By comparing across a number of subjects, the mechanisms underlying the observed variability in deposition and regional ventilation can be elucidated. By comparing the data collected in Earth’s gravity with data from low-gravity, the magnitude of the gravitational effect can be assessed.
The researchers have successfully applied the MRI technique for quantifying specific ventilation in the human lung-Specific Ventilation Imaging- completing aim a). We have used this technique to quantify the vertical, gravitational induced, gradient in specific ventilation that is present on the human lung on earth. The findings are in accordance with previous radiation based techniques for quantifying specific ventilation. An article describing the technique was published during the second year in the Journal of Applied Physiology. A patent, protecting the intellectual property of this and two other MRI methodologies developed at our lab is currently actively pursued.

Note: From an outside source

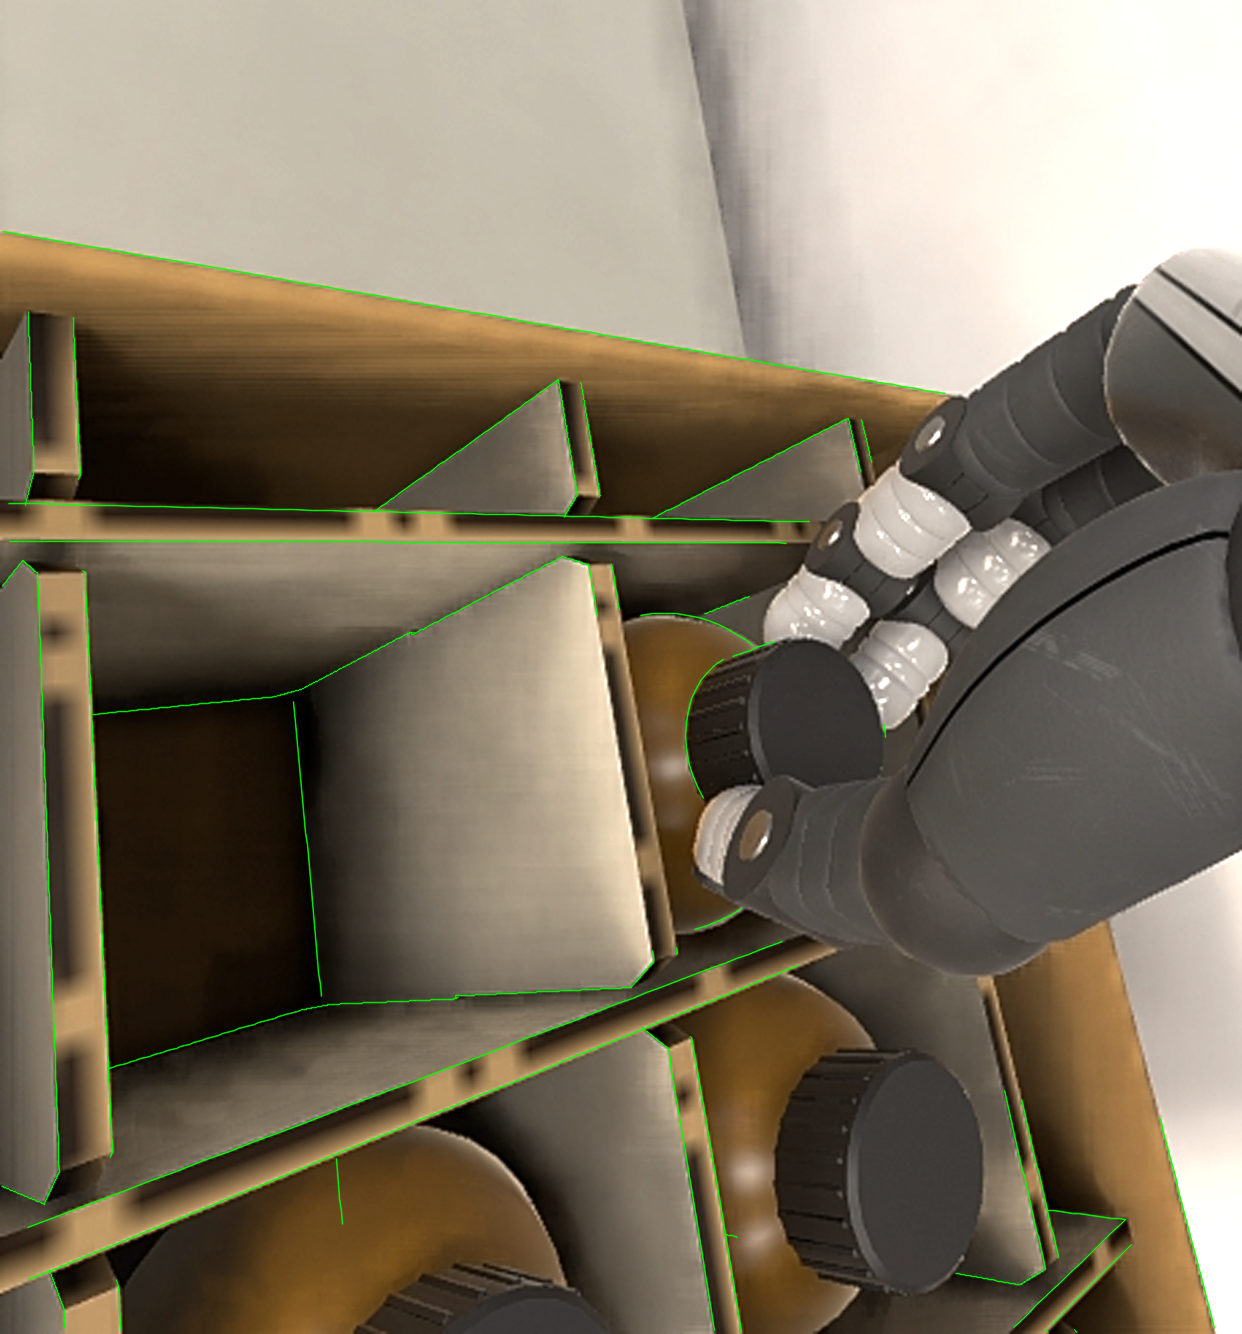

During the second year we have mapped particle deposition for 4μm particles, when inhalation occurs in the supine position (10 subjects) and recently in low-gravity (six subjects), addressing aim b).
The successful completion of Aim 1 was essential to completion the project. The data for addressing Aim 2 was recently collected for 4μm particles. Data analysis is under way. These results allow us to start CFD modeling, addressing Aim 3.
The researchers have collected deposition data for 4μm particles (aim b). A second parabolic flight campaign (1μm particles) is expected in the spring 2012. MATLAB based software tools for the analysis of this data developed by the fellow are in use for the analysis of ground (1-G) data. Further development and optimization of these tools for application to low-gravity acquired data is underway. Computational Fluid Dynamic modeling will begin soon. The third year will be dedicated to the analysis of the outcomes of these models, and establishing a metric for comparison with the measured deposition patterns. The researchers expect that, by imposing realistic instead of idealized boundary conditions, we will significantly improve our ability to predict particle deposition. Time will be dedicated to compiling and writing these results into a
The overall goal of this project is to better understand how variability in convective flow patterns in the lung affect aerosol deposition and subsequent clearance between individuals. Such knowledge will help better characterize the normal variability, both on the ground and in low gravity (the lunar surface), and thus better characterize the risks of exposure to potentially toxic, aggressive dust. This improved risk assessment is important for future lunar exploration because lunar dust is aggressive, highly reactive. In low gravity, dust particles are likely to deposit further down in the lung with increased residence time. As well, this improved risk assessment is important on Earth where many people are exposed to airborne dust.
From a different and more long-term perspective, a better understanding of the individual variability in deposition might also help optimize aerosol drug delivery with aerosols that will more accurately target specific portions of the lung.
In the framework of this project, we have developed a novel magnetic resonance imaging (MRI) technique for the quantification of specific ventilation in the human lung. The technique requires a standard proton MRI machine with a 1.5 Tesla field. These machines are widely available in clinical setting. The technique does not require the use of radiation and is therefore suitable for repeated measures. At this stage, we are using the technique as a novel research tool, but its repercussions can be extended to the clinical setting. The fact that this technique does not involve radiation opens a novel diagnostic window, and as a result, measures can be applied repetitively. This can be of particular importance in patient populations suffering from chronic respiratory diseases, such as chronic obstructive pulmonary disease. Patients with chronic disease could benefit from a noninvasive, zero - radiation dose assessment of their lung function, allowing for a more regular follow-up than the existing techniques.